Our study is subject to a number of limitations. Hospitalizations that were recorded in the first week following mass vaccination may have been related to illnesses that had started in the week prior, which would have artificially been linked to vaccination. We also assumed that the healthcare-seeking behavior would not change in Botucatu after the implementation of the mass vaccination campaign. However, the analysis of the most frequent diagnoses or interventions showed increases for events not typically expected to be related to vaccination, such as general examinations and antenatal care. It is very likely that healthcare seeking increased as the population felt “safer” and more willing to go to healthcare facilities; however, further research by social scientists is warranted to explain this observation. It is however also possible that if the “after” periods coincided with the peak of the pandemic, we would have missed cases that would have normally sought care in the absence of the pandemic. We also assumed that the population remained stable throughout the study period, however as complete follow-up information about the population was not available, our rate estimates may have been affected. To the best of our knowledge, there was no significant factor which would have led to a change in the study population.

Although the vast majority of people 18–60 years of age were vaccinated on the 16th of May 2021 and the 8th of August 2021, a small percentage (9.3%) were vaccinated prior to this date. This could lead to an underestimation of the reported AESIs after vaccination; however, as the total number of AESIs both before and after vaccination was relatively low and in similar numbers, it is unlikely that we would have missed any important changes.

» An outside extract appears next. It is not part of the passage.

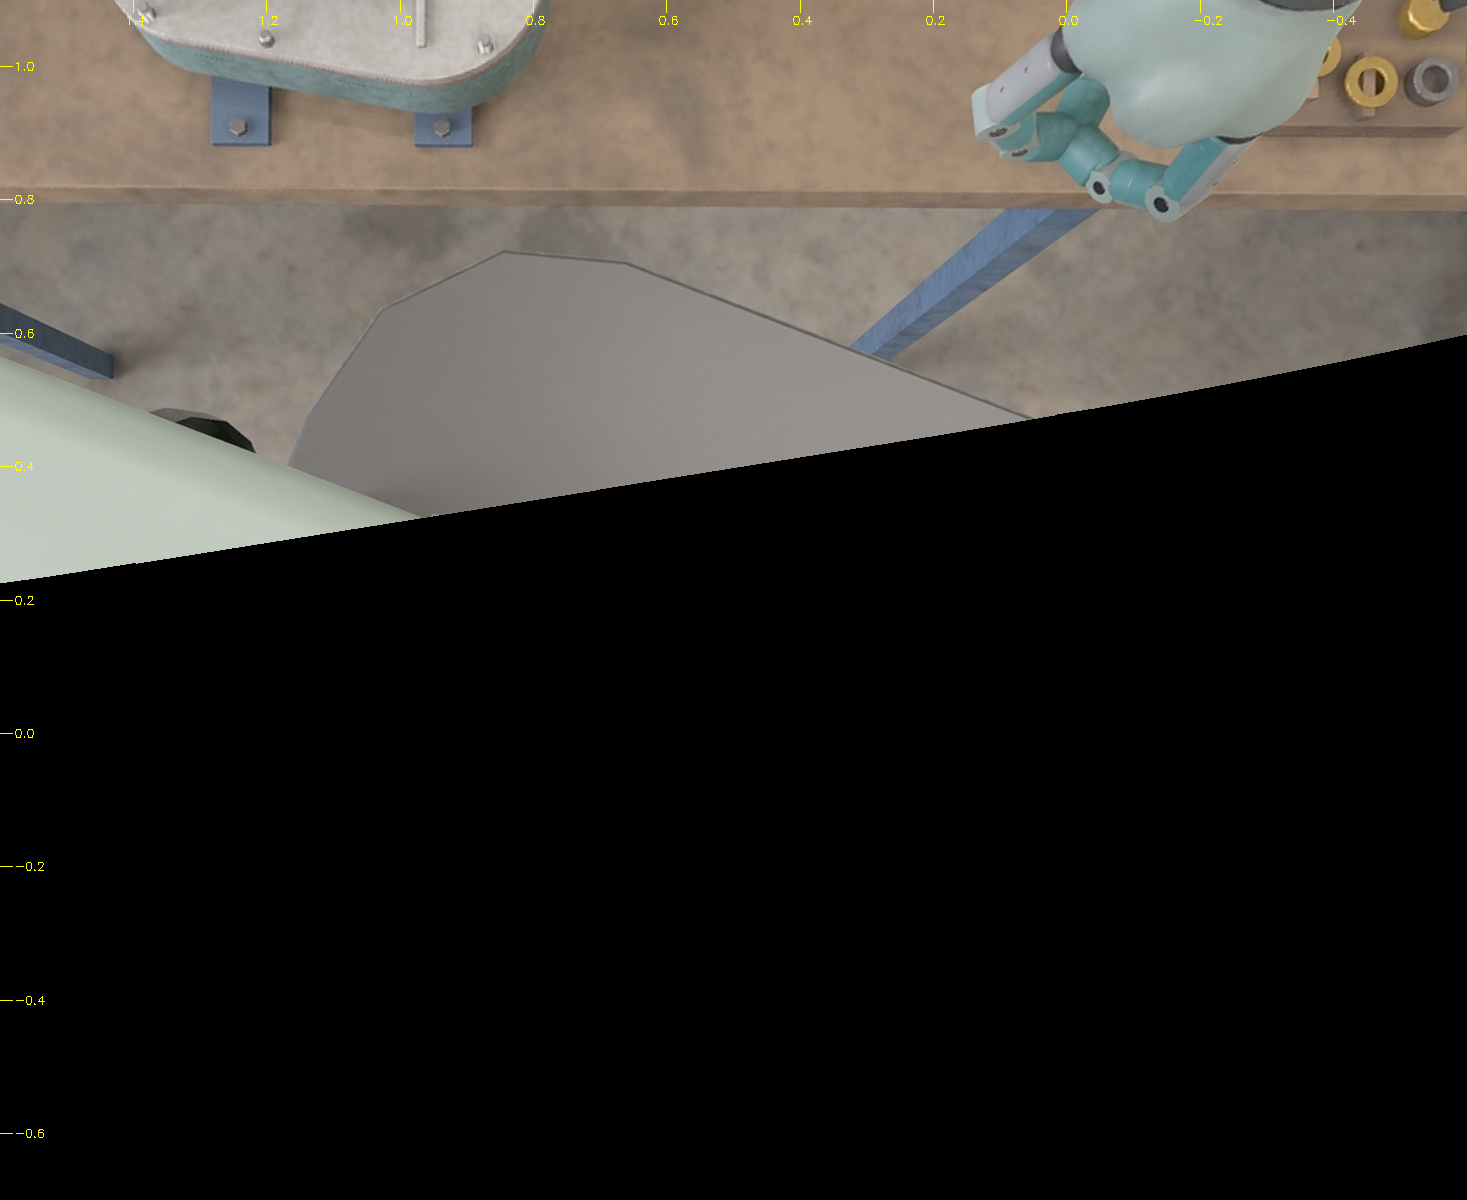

AESIs were classified according to timing since vaccination after each dose offered during mass vaccination; either “before” or “after”. For some conditions, however, those classified as “before” dose 2 could potentially still be linked to dose 1 and were acknowledged as such at the analysis and discussion phase. Because of the ecological nature of this study and the fact that we only sought individual vaccination status of all persons where there was a doubling in any AESI event, reporting may include events that occurred in individuals who only received one dose but in which the event occurred outside the six-week period after dose 1 or who had received a vaccine other than ChadOx1-nCoV19. Such events were acknowledged in the case whenever this information was available. These two circumstances would, however, lead to an overestimation of events linked to the ChadOx1-nCoV19 mass vaccination campaign. We did not have sufficiently detailed clinical notes to assess the diagnostic certainty of each case. However, patient notes were available and described symptomatology and other co-morbidities; these were used to assess the potential causes of the AESIs that showed an increase. Finally, although efforts were made to exclude all potential COVID-19 related healthcare visits from the analysis, residual cases classified in less obvious ICD categories, or undiagnosed COVID-19 may have interfered with the results.

Conclusion

A six-week follow-up of 77.683 adults vaccinated with ChadOx1-nCoV19 and a total of 151.734 doses administered did not result in any safety concerns. A slight increase in the number of ER visits was likely related to typical immunization events such as local pain or myalgia and to a decreased fear of being exposed to COVID-19 while visiting the health facilities. Of the 18 AESIs studied, only Bell’s palsy showed an increased number of cases that could not be attributed to other causes.

Funding

This research was funded by the Brazilian Council for Scientific and Technological Development (CNPq), grant number 401575/2021-7, and the Bill and Melinda Gates Foundation (BMGF).

Declaration of Competing Interest

The authors declare that they have no known competing financial interests or personal relationships that could have appeared to influence the work reported in this paper.